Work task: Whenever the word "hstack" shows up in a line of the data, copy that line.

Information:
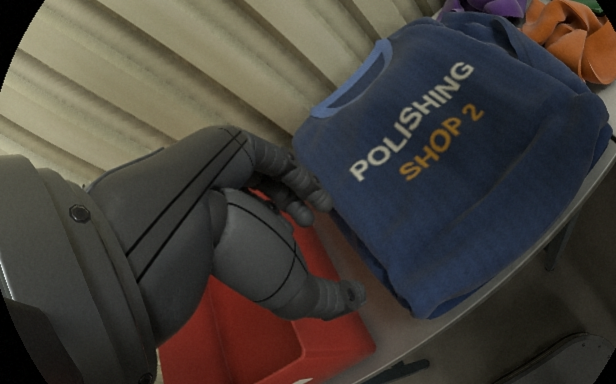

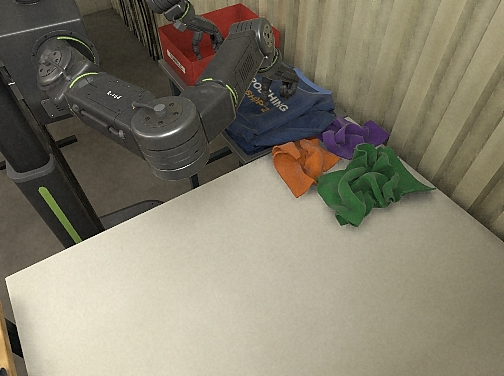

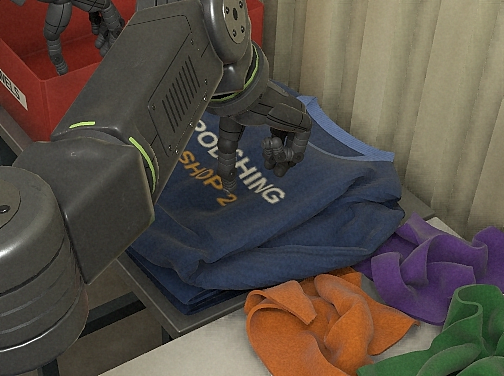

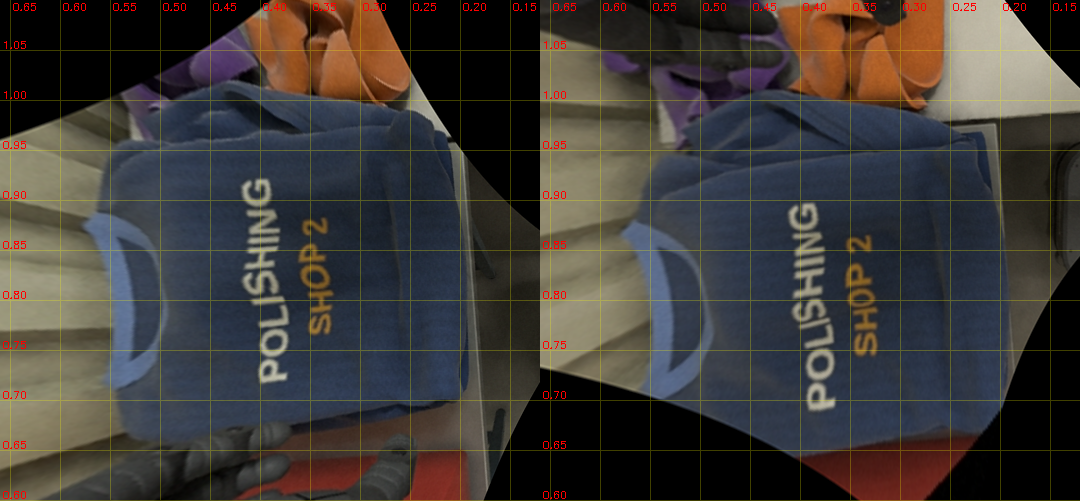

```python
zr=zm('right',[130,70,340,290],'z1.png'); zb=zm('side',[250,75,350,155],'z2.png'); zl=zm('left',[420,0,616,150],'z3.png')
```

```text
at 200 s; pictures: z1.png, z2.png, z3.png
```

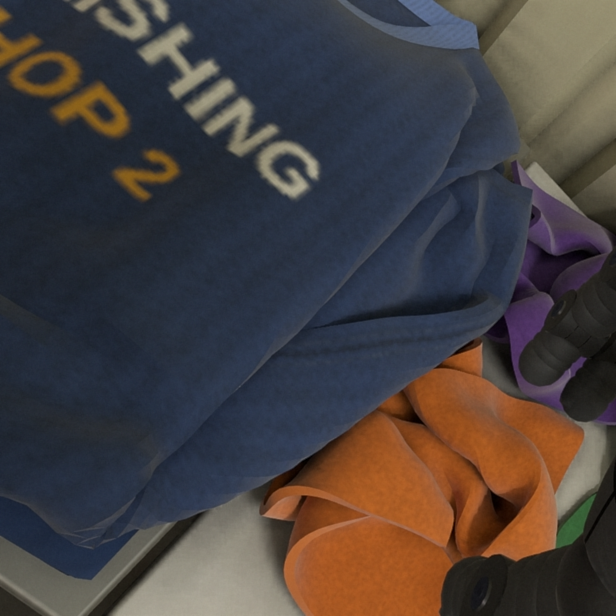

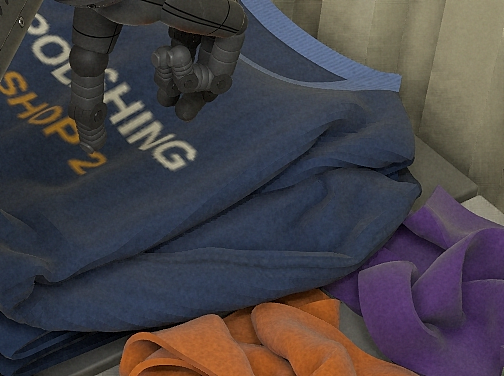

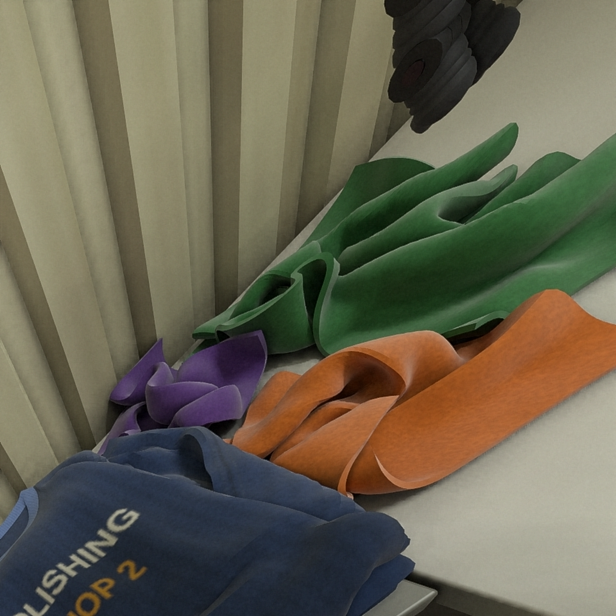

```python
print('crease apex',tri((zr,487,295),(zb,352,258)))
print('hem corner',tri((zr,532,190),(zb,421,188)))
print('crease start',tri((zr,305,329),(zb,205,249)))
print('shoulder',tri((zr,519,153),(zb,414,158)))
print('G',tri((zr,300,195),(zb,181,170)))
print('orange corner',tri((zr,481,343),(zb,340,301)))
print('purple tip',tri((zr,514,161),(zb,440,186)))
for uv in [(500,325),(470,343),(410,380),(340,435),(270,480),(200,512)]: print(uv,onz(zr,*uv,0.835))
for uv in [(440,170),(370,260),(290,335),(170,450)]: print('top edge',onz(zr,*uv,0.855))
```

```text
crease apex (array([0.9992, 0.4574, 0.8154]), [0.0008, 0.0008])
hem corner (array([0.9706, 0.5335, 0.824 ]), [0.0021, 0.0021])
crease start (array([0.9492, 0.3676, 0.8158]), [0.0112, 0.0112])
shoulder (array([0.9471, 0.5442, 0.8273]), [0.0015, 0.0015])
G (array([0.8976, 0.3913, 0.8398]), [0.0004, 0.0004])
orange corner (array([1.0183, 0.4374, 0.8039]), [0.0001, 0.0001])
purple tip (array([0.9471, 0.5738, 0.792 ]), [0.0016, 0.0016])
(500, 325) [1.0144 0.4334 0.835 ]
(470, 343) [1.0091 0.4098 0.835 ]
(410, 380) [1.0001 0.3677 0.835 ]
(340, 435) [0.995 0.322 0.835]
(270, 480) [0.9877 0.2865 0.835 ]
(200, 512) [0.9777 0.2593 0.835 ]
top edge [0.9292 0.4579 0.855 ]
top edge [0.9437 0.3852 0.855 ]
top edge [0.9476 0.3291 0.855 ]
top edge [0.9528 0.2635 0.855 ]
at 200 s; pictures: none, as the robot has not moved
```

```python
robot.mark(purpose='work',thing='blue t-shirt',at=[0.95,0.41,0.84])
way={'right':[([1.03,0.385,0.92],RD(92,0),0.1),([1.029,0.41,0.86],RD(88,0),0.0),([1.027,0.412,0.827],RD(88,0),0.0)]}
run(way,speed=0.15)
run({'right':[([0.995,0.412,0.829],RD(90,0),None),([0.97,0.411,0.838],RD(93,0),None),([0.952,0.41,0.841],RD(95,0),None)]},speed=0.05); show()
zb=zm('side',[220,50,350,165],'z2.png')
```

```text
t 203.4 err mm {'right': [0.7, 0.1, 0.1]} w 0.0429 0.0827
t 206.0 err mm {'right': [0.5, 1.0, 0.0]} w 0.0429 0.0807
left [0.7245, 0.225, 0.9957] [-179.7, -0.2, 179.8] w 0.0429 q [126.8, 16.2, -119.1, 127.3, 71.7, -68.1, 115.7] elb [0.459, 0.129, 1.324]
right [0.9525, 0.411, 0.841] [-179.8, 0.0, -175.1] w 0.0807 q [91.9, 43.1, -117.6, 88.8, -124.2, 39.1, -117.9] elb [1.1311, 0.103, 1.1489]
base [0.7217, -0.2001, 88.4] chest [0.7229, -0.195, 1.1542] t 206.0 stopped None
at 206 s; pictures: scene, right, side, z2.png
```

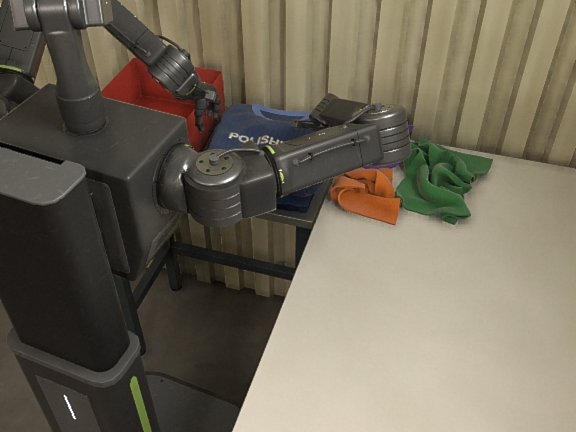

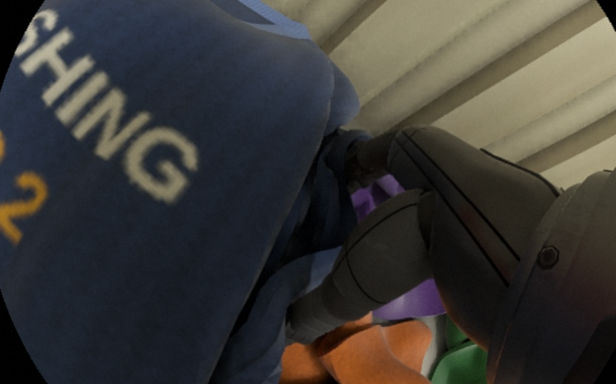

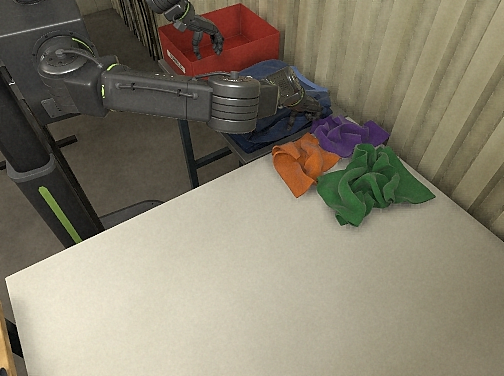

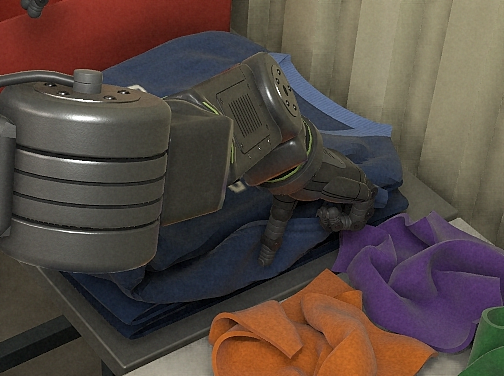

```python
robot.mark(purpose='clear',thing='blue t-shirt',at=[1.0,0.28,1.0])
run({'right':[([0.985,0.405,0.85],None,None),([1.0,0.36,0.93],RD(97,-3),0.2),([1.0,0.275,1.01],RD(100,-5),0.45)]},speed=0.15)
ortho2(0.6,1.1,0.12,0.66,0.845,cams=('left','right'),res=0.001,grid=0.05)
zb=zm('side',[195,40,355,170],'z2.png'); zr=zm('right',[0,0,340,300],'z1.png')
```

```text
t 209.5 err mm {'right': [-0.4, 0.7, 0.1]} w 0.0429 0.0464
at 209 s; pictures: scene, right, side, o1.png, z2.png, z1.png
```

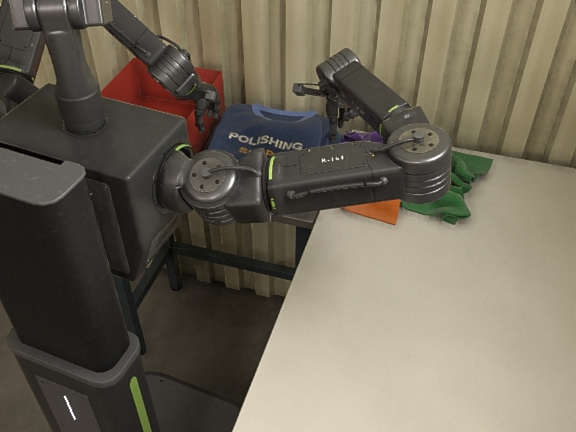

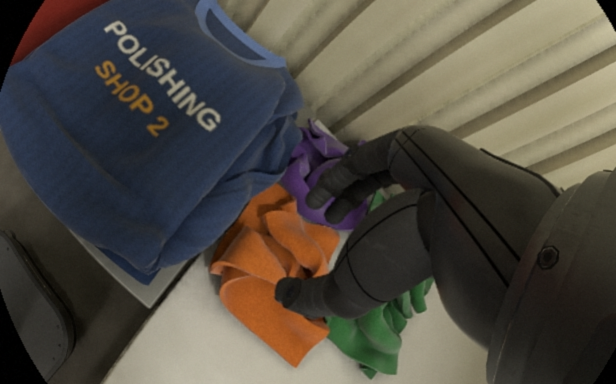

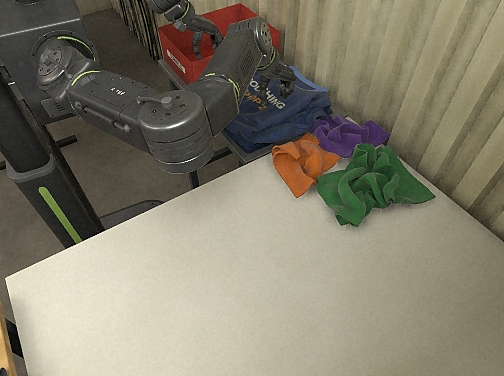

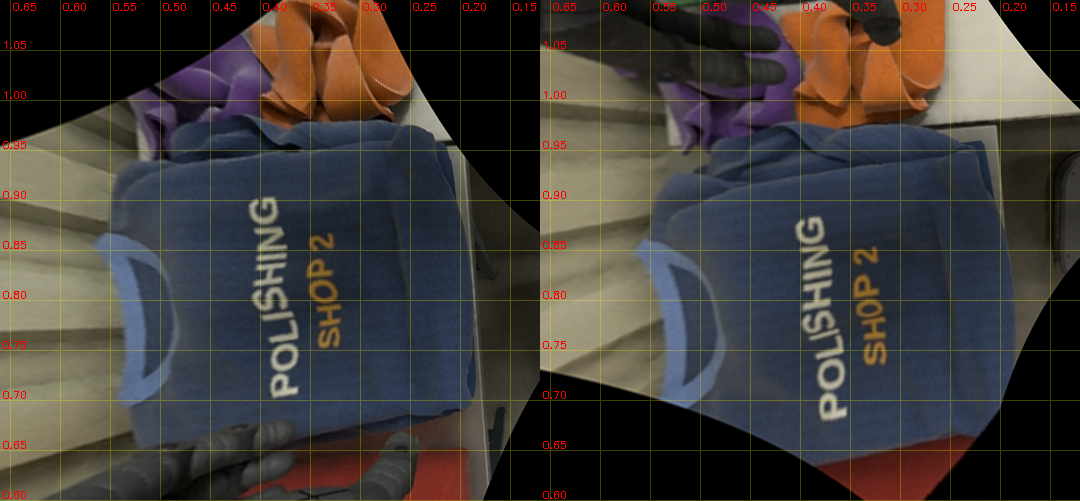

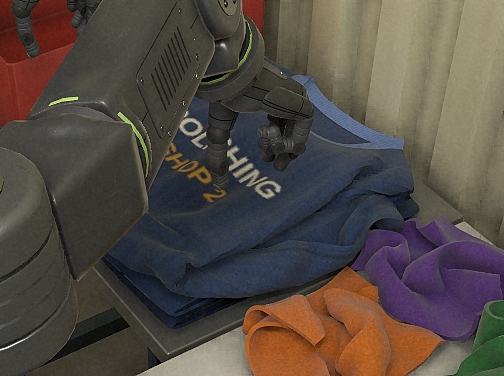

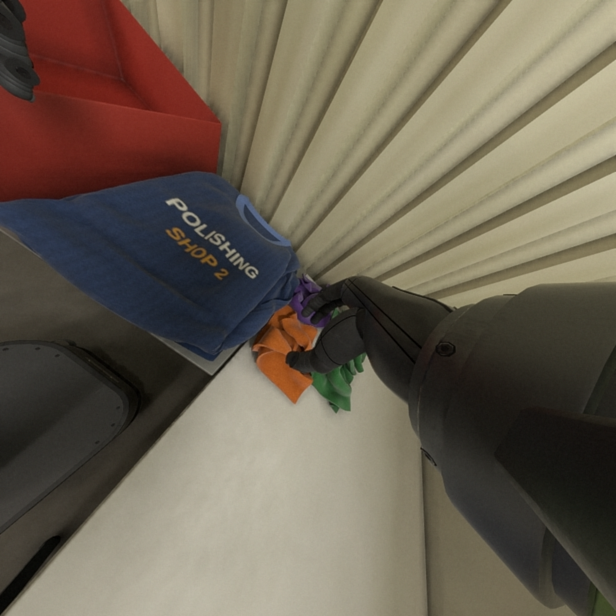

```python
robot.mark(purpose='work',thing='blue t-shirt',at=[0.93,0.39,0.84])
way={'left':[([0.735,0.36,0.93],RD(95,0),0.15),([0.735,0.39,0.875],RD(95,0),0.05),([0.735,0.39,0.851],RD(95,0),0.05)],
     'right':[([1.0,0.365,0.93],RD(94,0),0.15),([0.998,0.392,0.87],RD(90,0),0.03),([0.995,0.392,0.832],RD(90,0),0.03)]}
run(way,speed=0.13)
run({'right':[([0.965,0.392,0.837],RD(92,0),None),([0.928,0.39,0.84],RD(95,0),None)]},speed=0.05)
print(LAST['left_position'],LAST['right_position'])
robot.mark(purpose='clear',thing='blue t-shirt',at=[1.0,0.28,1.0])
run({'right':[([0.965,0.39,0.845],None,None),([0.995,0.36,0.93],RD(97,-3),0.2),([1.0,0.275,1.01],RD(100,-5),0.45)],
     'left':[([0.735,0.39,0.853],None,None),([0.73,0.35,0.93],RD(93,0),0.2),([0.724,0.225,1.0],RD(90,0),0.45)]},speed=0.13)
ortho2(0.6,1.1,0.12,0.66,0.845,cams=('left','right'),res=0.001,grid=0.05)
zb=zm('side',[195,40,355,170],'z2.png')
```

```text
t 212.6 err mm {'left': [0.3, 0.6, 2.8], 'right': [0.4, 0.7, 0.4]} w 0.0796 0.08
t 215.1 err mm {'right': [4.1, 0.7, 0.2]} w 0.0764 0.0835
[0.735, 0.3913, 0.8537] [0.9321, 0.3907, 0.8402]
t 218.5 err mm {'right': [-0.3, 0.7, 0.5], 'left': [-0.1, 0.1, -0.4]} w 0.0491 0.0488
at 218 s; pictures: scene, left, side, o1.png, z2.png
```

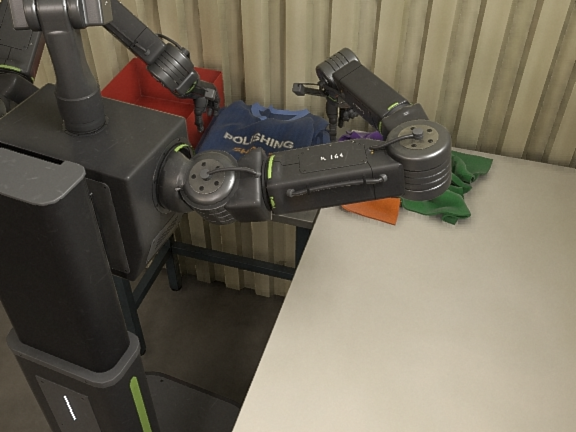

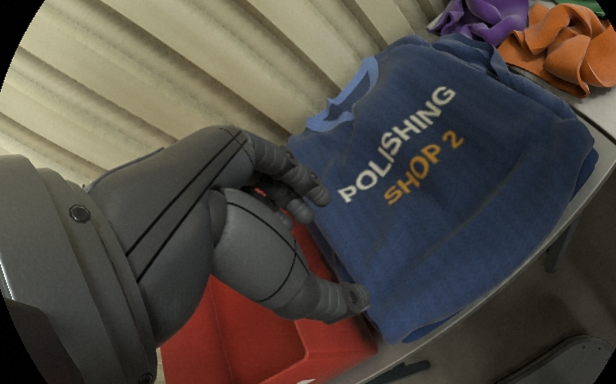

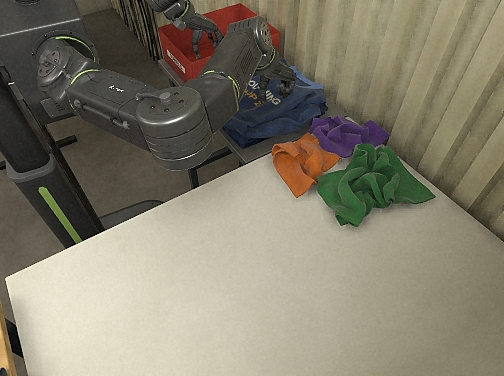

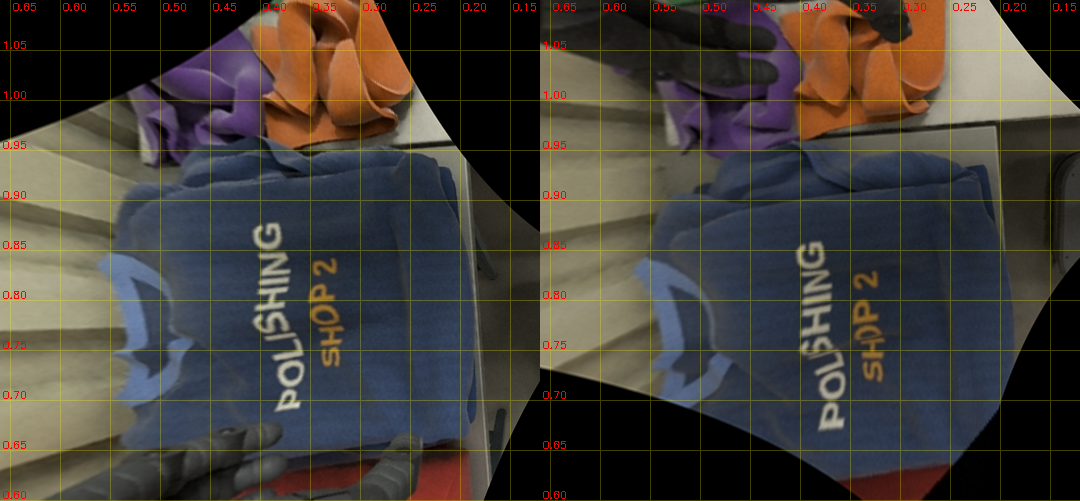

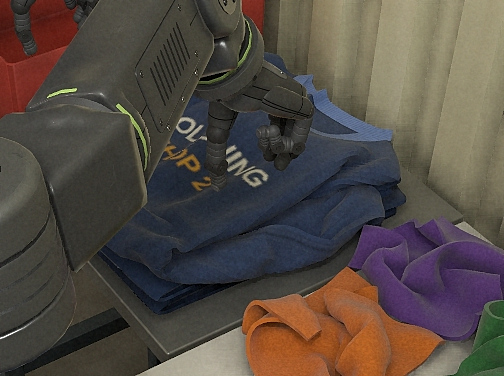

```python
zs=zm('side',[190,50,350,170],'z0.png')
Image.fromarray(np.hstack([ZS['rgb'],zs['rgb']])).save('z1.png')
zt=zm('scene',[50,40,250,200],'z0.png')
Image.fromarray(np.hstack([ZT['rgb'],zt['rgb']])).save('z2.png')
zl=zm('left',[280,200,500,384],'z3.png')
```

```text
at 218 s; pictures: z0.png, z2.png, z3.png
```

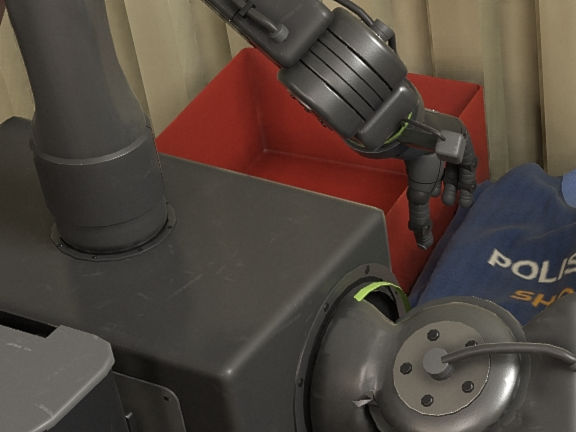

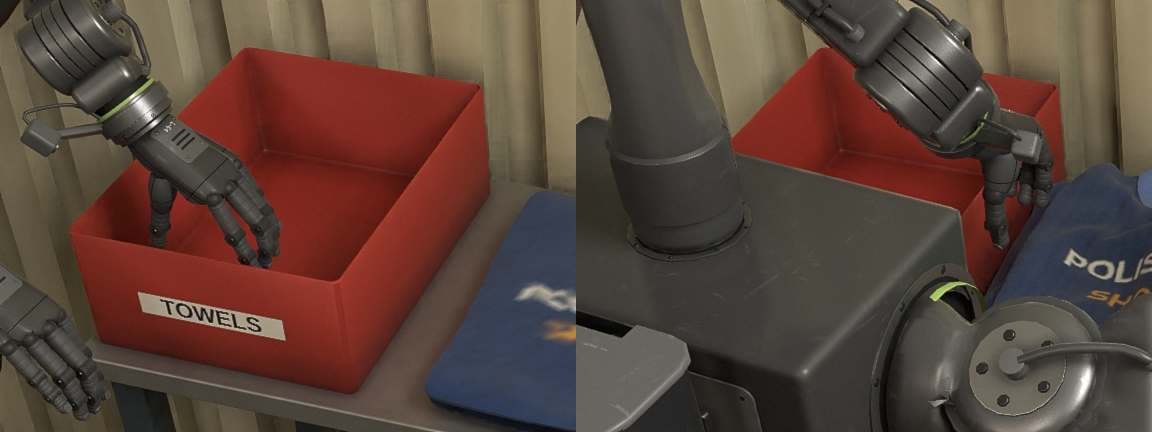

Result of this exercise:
Image.fromarray(np.hstack([ZS['rgb'],zs['rgb']])).save('z1.png')
Image.fromarray(np.hstack([ZT['rgb'],zt['rgb']])).save('z2.png')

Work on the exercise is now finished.